I think I've worked out this new Facebook... Apparently, the idea is to be able to break your friends up into more manageable groups, like Google + and their 'circles'. when you don't pick categories for all your friends and loved ones, It auto-defaults to the people that you comment on the most. I suppose for the Facebook user that has several thousand friends that they don't actually know, this would be a pretty neat thing... pull out all the folks that you met through farmville and apps like it, and concentrate on the people that really matter to you.

Which is great if you have primarily casual acquaintances on your Facebook, but not so much if you actually care about all the people on your Facebook. Me, I have maybe 200 or so Facebook friends, and I'm pretty picky about who gets added. My hard and fast rule is that I either have to have had a flesh and blood conversation with you at some point in my life, or you have to be someone that I desperately want to have a conversation with (which is why there are a few of my author/heroes on my feed).

I have always felt that one of Facebook's genuine strengths was that I could loosely keep tabs on folks that I had long lost contact with. Updates about friends from high school and college whose lives I genuinely miss being a part of now have their lives played out in front of me on a daily basis. Pictures of spouses and offspring float past, invariably bringing a smile to my face whether I hit the "like" button or not . It was a great way for me to reconnect with people through the flood of child care and writing that is now my life. I like to think that my updates do the same for them.

But then a few days ago, Facebook decided that I obviously couldn't possibly care about all of these people, so it cut back my feed to the top ten that I comment on on a regular basis. They have confused my passivity for apathy. Among the people that wound up filtered out were my wife and three of my closest friends. This made no sense to me until I tried to set up a Google + account, and saw the paradigm that Facebook is scrambling to emulate.

I think that Facebook has really turned a corner. Rather than being the trendsetter, they are now playing catch-up, much as MySpace wound up doing with them a few years ago. I would think that it would benefit them to just make their own product as useful as possible (Where's my damn dislike button?) and to stop copying others.

Tuesday, September 27, 2011

From the Short Stuff Journal series- Why I wish I was better at math.

Short stuff is now doing journaling assignments in class, and I told him that I would write too. After all, it's difficult to tell the boy to do an assignment when he sees his writer step-dad doing nothing... So, I told him I would write on my blog about anything he was told to write about in class. I may make it a weekly thing.

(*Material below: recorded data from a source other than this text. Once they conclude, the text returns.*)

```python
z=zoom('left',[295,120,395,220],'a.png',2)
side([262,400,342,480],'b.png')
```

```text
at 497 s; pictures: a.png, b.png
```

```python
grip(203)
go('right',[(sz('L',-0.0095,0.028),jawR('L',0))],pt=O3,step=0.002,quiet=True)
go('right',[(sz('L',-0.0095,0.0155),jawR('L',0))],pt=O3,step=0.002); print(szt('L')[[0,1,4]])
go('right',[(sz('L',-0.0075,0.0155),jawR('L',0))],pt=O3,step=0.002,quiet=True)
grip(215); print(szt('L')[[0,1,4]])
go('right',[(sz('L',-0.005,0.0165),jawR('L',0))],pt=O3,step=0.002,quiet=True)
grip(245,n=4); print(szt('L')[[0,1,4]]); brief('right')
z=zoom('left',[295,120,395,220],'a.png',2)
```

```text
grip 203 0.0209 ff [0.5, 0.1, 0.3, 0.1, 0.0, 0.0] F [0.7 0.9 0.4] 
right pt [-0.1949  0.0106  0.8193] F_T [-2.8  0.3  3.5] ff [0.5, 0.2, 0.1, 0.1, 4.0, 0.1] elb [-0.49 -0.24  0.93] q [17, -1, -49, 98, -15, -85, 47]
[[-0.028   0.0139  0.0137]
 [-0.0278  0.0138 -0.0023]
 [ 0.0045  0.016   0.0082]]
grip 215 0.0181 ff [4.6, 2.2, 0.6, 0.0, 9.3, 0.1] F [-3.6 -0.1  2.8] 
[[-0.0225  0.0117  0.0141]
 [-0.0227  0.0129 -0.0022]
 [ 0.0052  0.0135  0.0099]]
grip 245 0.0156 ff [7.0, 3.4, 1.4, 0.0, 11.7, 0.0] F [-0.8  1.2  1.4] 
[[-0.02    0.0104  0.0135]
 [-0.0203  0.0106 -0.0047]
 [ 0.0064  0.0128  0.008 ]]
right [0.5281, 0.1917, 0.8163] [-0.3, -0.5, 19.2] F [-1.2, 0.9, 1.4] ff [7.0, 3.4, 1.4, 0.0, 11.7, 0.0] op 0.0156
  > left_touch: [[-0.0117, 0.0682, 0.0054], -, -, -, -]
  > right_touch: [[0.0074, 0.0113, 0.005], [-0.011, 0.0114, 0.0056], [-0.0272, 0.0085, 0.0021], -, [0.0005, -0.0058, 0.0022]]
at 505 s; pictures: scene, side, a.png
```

I wish I was better at math for a number of reasons. Math would help me manage my finances better, that's for sure. I mean, money isn't really that much of a problem for us these days, in that our bills are paid on a fairly regular basis, but things have been tight of late. If I was better at math I would be better at budgeting what little money we do have.

Another reason I wish that I was better at math is that I probably would have wound up in a much different career... I wanted to be a scientist or engineer when I was young, and then later a computer programmer... but I found out at an early age that I have no brain for either languages or math. I suppose I should consider myself lucky that I do so well at English, all thing considered or I would be screwed.

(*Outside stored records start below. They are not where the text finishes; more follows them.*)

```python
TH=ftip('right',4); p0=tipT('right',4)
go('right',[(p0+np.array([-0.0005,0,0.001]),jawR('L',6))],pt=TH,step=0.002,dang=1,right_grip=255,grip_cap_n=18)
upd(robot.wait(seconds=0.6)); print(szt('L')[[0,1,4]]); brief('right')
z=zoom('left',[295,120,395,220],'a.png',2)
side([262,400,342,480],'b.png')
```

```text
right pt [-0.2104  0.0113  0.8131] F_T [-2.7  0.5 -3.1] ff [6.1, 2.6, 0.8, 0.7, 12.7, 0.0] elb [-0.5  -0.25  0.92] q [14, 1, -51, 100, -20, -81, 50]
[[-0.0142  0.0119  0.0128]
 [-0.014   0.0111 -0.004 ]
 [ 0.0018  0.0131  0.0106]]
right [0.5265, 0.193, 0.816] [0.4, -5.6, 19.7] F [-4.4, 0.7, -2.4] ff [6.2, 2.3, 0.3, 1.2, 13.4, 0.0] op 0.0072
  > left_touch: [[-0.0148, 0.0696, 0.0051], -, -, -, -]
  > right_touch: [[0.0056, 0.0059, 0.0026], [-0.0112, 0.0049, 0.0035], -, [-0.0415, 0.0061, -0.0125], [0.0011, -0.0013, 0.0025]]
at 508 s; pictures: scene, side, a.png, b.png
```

Monday, September 26, 2011

Dr Strangebook, (Or, how I learned to stop worrying and love the Blog)

A lot of my thoughts are strictly one liners. I make no apologies about this, but sadly it means that they are far better suited for the "status update" or "tweet" than the "blog".

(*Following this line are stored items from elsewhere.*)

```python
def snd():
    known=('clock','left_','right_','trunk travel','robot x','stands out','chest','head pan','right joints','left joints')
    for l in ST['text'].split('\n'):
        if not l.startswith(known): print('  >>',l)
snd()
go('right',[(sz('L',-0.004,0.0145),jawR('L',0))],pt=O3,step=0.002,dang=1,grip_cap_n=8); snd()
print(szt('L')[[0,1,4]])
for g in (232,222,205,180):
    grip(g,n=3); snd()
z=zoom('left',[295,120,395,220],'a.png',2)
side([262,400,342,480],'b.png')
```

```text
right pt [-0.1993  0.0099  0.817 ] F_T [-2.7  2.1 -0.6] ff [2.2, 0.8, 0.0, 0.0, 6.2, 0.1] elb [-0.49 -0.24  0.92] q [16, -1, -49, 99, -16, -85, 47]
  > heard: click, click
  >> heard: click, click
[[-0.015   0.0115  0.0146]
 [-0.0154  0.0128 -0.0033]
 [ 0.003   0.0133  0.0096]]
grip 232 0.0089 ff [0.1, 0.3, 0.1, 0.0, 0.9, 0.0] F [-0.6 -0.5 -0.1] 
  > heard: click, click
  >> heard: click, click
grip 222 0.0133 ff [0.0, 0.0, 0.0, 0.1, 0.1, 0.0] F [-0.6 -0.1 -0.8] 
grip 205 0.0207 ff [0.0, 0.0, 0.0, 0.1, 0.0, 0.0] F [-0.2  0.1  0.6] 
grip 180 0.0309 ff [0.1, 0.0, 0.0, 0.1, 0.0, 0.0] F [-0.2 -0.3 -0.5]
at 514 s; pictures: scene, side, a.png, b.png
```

Coming up with Blog entries is hard. It can be discouraging, educational, and maddening at times to come up with just a few paragraphs that are all at once inspirational, interesting and entertaining all at the same time. I shouldn't be so self conscious about it I suppose, but let's face it, all of us write on some level to be read.

Blogging, I think is one of the more primal exercises in writing. It's not that I don't have a tremendous amount of respect for those that make a popular blog, but the act of blogging is a little like spitting out the best and worst of yourself out on a page, unedited for the world to see. At least with sites like Facebook, you always have a measure of control over who actually reads your words... but blogs are usually very public places.

I have recently come to the conclusion that if you're really worried about who reads what you write and how they will react to it you probably shouldn't be a writer. I have had reason to be worried in the past, too... I have had at least two of my jobs placed in jeopardy, and watched a fellow promising writers career go down in flames due to the raging beast that is the internet. But that was then, and this is now. I no longer work for anyone, save my wife, kids, and personal sense of duty.

I need to be out there on the web sticking it to the man, you know? Or at the very least poking him with a rubber chicken or two.